The incomparable Molly Parkin was in fine and filthy-mouthed form as she celebrated what was astonishingly her 85th birthday at the Stash Gallery this week. The gallery in London’s Whitechapel area is showing an exhibition of her accomplished and multifarious paintings spanning nearly six decades (until 11 March).
Parkin is best known as an icon of the Swinging Sixties, a legendary fashion editor for Nova magazine and the Sunday Times, who swung higher and harder than most, and went on to become a famously raunchy novelist, journalist and TV celebrity. Yet painting has always been her most enduring love. “I came to hate the fucking fashion business, but I needed to pay the bills,” admits the woman who won Fashion Editor of the Year in 1971.
Growing up in the Welsh valleys, she was “always top in art” and in 1949 won a scholarship to study art at Goldsmiths, University of London, followed by a stint at Brighton School of Art. It was only after her first marriage to the art dealer Michael Parkin ended that she hung up her paintbrushes and launched herself into the world of fashion, sex and celebrity. “The muse left me—I didn't paint a thing for 25 years.”

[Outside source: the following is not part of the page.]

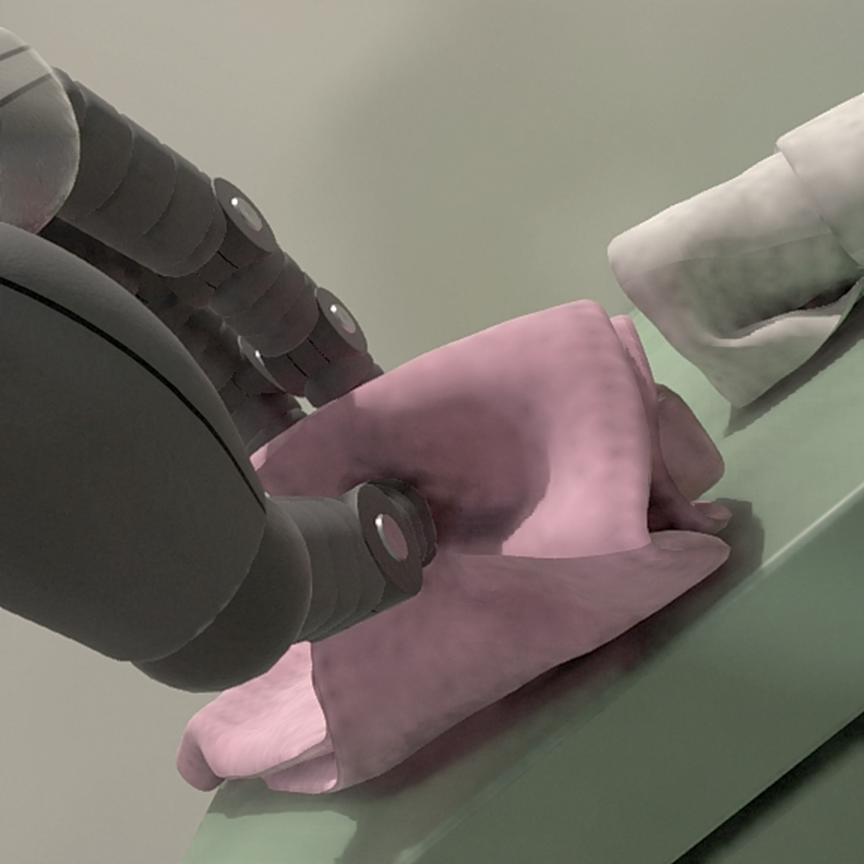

In 1987 she picked them up again, following a Damascene moment when, lying in the gutter after a particularly mammoth bender, she heard the voice of her dead grandmother. “She said, ‘Bach, that’s your last drink.” She hasn't, she says, touched a drink or cigarette since. She’s also celibate, having had a final encounter with an Australian surfer in Las Vegas. “He was 23, I was 73—it was the best I ever had.”

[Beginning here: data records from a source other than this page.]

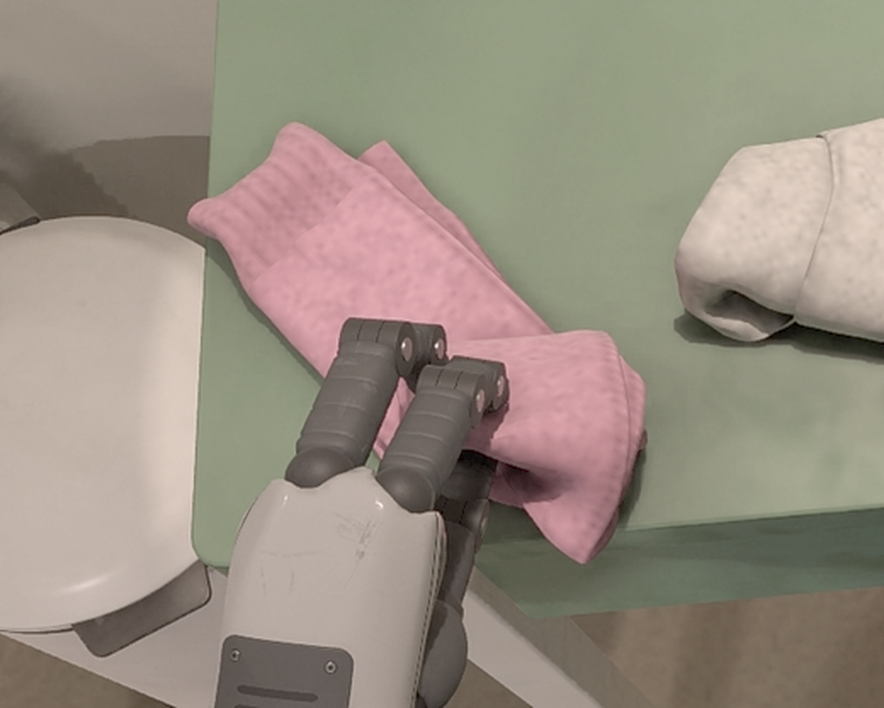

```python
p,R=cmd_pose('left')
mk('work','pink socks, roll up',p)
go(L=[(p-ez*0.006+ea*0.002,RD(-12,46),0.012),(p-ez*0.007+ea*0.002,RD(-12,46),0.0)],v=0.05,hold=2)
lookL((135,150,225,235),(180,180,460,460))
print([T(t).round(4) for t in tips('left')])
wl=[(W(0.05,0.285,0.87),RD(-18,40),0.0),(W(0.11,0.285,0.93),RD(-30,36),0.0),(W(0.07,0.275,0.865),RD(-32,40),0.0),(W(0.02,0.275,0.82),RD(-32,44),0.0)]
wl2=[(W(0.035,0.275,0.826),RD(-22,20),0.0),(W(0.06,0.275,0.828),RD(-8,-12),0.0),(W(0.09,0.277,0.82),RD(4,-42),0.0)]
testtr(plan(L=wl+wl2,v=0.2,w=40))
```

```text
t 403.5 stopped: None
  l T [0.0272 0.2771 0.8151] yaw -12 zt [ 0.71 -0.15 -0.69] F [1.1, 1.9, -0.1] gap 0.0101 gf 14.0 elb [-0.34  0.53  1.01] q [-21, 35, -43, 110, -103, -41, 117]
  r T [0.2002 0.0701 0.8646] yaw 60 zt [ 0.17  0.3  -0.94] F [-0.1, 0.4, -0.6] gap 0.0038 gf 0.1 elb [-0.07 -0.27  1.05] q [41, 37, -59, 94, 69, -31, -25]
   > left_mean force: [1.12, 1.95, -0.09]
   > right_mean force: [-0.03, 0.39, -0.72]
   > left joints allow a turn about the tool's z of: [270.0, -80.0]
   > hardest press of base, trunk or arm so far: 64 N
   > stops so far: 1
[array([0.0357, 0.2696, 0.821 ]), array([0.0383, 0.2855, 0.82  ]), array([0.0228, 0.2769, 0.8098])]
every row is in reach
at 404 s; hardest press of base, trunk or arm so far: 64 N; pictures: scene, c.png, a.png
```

Now, happily ensconced in a small flat on the King’s Road, Chelsea, painted in brilliant pinks, reds and oranges, the sober and productive Ms P paints and writes poetry every day between 4am and 7am—“my most creative time.”

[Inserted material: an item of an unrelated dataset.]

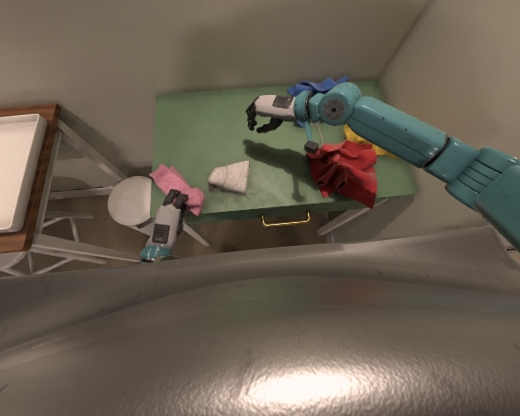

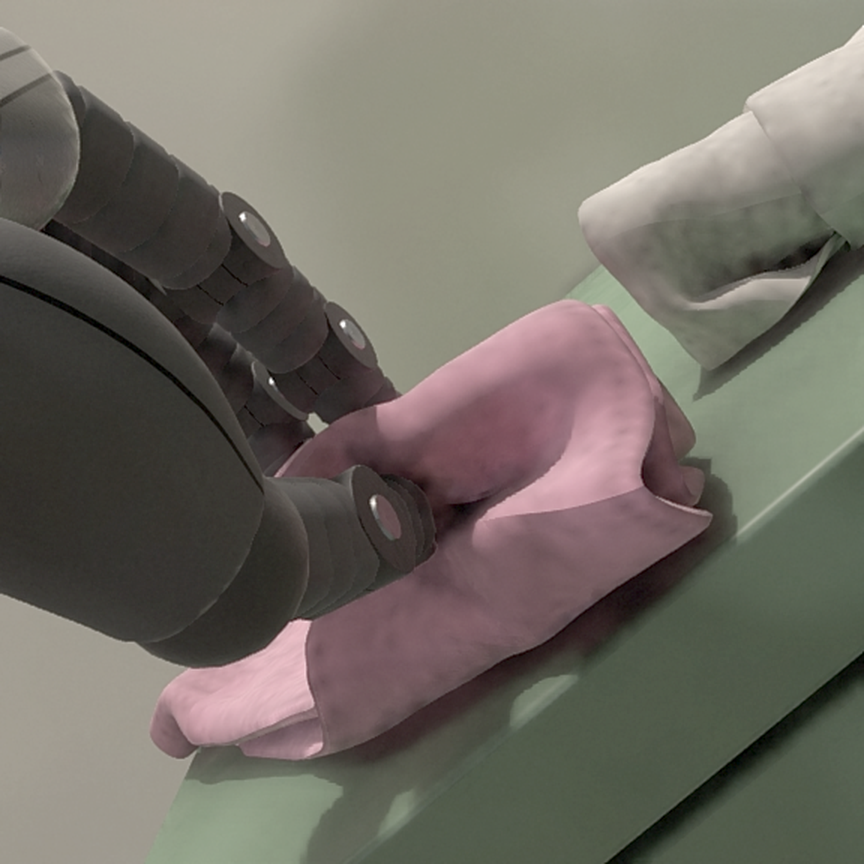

Her infinitely various works are currently lining the walls of the Stash Gallery. They range from large, dark, gloweringly impasto oils of her native Welsh coast painted in the early 1960s, to vibrant watercolours, gouaches and acrylics charting subsequent roamings in India, Scotland and the South Pole. There’s also an abundance of small vivacious paintings and drawings made as recently as last week. That 25-year hiatus notwithstanding, those works ALL confirm that “artist” now needs to be writ large at the top of the rich and various Parkin CV.
And while they may no longer be in her life, Molly’s lovers remain omnipresent in her art. Among them is a fondly remembered drawing of a naked clinch with US blues singer Bo Diddley and another of that now notorious “Las Vegas lay”. Good golly, Ms Molly, indeed!